There is nothing in the countryside. There will be food, but that is about it and whatever production of it will fall of rapidly.
When I was in Rwanda, the genocide didnt end by foreign intervention or troops or anything like that. It ended because everyone ran out of food. In the end, they were BBQ ing their dogs. That only took 2 months. Just remember. this is in a place where most food was produced locally. This is because as soon as the genocide started, the economy stopped. Things stopped moving. People stopped breeding their animals. Of course the cities ran out of food first. Then many left to the countryside and devoured everything there. Even today the flora and fauna hasent recovered from those 3 months. If I recall, 65% of the forests were destroyed and where wildlife was plentiful it is very rare today..

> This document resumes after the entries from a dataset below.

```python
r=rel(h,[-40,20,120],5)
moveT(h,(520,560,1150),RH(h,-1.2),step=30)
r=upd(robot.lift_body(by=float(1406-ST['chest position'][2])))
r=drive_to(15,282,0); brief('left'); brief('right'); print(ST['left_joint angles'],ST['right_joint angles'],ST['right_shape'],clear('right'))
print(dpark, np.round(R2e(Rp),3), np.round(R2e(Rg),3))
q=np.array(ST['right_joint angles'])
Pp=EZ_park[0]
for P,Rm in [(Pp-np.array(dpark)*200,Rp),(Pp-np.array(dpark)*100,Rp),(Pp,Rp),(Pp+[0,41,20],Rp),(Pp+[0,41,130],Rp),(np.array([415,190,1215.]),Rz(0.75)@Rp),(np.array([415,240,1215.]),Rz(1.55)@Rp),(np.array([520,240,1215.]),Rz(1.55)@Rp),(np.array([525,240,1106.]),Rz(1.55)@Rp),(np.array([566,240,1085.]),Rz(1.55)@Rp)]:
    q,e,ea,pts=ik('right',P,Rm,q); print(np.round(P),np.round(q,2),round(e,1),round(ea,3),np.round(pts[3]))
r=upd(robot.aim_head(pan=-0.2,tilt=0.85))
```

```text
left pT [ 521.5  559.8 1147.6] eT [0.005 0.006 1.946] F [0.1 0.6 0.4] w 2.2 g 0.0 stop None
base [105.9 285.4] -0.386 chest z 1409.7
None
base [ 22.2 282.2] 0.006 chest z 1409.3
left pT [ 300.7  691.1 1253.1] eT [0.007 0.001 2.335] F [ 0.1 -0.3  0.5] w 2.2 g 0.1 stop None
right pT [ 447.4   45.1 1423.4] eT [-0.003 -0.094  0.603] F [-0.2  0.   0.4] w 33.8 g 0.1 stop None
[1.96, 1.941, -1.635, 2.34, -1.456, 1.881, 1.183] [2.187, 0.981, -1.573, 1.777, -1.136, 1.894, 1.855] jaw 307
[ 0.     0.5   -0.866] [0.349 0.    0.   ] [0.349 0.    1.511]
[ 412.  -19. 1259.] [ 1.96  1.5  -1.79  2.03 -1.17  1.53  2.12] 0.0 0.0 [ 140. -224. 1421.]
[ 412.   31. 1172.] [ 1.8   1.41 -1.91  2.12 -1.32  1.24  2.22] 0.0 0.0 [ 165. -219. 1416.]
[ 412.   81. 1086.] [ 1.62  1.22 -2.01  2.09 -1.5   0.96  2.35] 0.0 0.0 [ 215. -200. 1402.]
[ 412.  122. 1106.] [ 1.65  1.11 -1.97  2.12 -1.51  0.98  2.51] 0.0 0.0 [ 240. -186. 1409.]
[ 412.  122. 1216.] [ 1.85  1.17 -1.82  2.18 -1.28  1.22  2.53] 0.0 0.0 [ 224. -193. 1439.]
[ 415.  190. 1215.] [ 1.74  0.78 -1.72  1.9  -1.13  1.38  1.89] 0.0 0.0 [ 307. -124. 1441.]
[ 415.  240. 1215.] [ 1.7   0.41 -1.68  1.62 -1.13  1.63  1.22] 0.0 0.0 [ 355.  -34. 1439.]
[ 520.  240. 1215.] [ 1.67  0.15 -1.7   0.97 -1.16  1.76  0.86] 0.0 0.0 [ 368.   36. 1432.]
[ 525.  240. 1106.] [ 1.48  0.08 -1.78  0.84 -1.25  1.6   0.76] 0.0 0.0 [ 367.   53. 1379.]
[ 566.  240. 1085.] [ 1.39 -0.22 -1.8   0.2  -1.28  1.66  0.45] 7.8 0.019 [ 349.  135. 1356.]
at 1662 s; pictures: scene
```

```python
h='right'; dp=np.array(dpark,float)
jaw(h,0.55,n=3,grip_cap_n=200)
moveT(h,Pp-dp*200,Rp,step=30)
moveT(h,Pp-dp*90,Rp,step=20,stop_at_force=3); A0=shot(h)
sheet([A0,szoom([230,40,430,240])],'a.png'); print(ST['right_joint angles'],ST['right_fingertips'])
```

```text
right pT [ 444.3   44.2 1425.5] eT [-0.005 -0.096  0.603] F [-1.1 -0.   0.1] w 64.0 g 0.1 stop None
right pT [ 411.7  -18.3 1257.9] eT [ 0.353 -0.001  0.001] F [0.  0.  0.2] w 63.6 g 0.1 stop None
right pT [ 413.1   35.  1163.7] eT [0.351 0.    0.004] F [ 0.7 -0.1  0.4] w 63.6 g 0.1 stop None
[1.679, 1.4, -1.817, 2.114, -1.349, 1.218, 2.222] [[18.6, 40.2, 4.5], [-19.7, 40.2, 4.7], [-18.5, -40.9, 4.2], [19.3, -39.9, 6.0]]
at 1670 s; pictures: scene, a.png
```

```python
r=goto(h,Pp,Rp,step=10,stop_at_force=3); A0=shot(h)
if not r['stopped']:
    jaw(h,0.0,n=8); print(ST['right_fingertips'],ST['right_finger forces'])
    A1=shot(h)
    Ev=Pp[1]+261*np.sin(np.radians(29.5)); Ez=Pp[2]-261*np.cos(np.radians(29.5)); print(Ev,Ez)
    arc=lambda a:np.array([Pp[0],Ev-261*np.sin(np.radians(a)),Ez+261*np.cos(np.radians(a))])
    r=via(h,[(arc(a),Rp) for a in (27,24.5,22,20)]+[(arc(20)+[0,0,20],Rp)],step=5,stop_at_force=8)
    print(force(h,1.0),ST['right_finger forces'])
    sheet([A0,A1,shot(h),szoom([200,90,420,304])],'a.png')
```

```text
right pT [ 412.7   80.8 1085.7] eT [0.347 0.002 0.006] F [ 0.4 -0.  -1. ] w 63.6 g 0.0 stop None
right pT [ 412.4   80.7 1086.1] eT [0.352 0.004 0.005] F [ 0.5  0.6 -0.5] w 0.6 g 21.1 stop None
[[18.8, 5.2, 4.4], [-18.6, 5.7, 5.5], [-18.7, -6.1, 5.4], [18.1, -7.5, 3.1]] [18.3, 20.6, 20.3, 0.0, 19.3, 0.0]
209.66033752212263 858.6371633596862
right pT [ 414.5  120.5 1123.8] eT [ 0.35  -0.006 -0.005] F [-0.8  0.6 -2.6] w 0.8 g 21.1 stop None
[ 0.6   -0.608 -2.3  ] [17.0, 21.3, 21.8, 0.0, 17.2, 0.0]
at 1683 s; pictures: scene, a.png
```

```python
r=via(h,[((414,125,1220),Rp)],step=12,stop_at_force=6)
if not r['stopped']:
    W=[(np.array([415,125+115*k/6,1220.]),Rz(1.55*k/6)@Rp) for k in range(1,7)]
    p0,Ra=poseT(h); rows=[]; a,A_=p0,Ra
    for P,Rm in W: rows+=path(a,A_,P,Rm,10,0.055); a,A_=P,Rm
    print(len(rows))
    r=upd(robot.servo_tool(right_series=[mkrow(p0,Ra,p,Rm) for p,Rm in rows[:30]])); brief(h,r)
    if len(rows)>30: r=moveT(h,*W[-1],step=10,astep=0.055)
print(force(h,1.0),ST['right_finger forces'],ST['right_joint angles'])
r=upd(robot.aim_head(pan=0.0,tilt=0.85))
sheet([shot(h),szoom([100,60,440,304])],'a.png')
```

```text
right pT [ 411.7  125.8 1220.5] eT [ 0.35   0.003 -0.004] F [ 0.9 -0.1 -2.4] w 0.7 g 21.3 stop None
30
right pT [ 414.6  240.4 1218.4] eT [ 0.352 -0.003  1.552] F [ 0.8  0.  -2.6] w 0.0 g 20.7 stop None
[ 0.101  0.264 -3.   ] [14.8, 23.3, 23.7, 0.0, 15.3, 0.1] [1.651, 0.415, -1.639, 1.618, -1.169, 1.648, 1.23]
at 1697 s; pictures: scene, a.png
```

Yes, many refugees were killed but you cant stop the hoard. I watched mainly unarmed people overrun fully armed army barracks with 100's of soldiers. The soldiers didnt stand a chance.

So people who think that they are going to set up their little survival redoubt's in the hills are in for a big surprise when the cities empty out. The best thing to do is hide for at least 3 months. More likely 6. People will do all sorts of crazy things to get the next meal so until they are gone, you dont stand a chance against them.

But, if you made it past that, The cities are the place where all the resources will be. The countryside will be destroyed.